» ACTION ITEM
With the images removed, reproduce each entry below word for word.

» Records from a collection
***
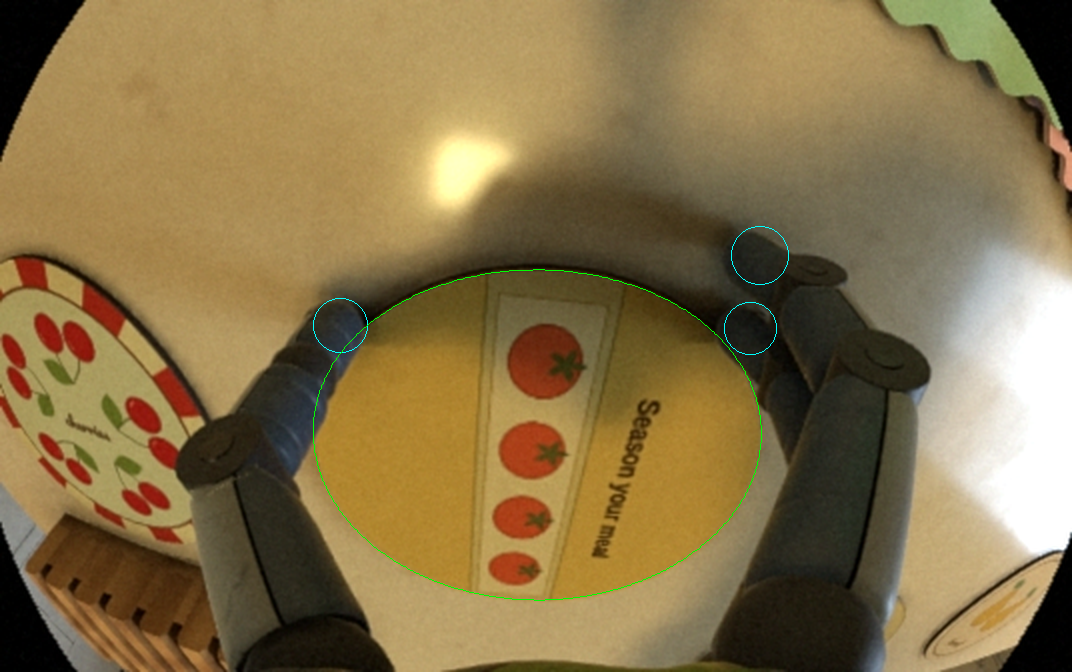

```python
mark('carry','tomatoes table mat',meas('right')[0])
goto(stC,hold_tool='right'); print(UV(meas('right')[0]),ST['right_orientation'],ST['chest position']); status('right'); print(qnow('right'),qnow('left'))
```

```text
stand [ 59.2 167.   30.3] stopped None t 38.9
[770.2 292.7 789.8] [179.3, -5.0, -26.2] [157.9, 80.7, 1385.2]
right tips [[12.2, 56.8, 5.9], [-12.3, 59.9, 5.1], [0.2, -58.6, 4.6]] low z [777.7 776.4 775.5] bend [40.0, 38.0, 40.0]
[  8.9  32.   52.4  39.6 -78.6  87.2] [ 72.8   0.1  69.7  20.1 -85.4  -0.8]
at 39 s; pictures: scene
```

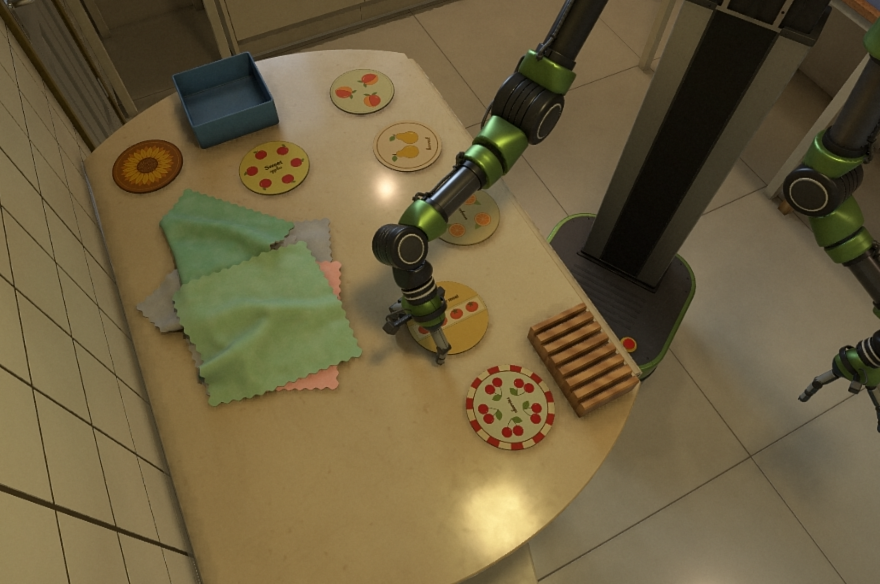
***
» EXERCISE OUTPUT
```python
mark('carry','tomatoes table mat',meas('right')[0])
goto(stC,hold_tool='right'); print(UV(meas('right')[0]),ST['right_orientation'],ST['chest position']); status('right'); print(qnow('right'),qnow('left'))
```

```text
stand [ 59.2 167.   30.3] stopped None t 38.9
[770.2 292.7 789.8] [179.3, -5.0, -26.2] [157.9, 80.7, 1385.2]
right tips [[12.2, 56.8, 5.9], [-12.3, 59.9, 5.1], [0.2, -58.6, 4.6]] low z [777.7 776.4 775.5] bend [40.0, 38.0, 40.0]
[  8.9  32.   52.4  39.6 -78.6  87.2] [ 72.8   0.1  69.7  20.1 -85.4  -0.8]
at 39 s; pictures: scene
```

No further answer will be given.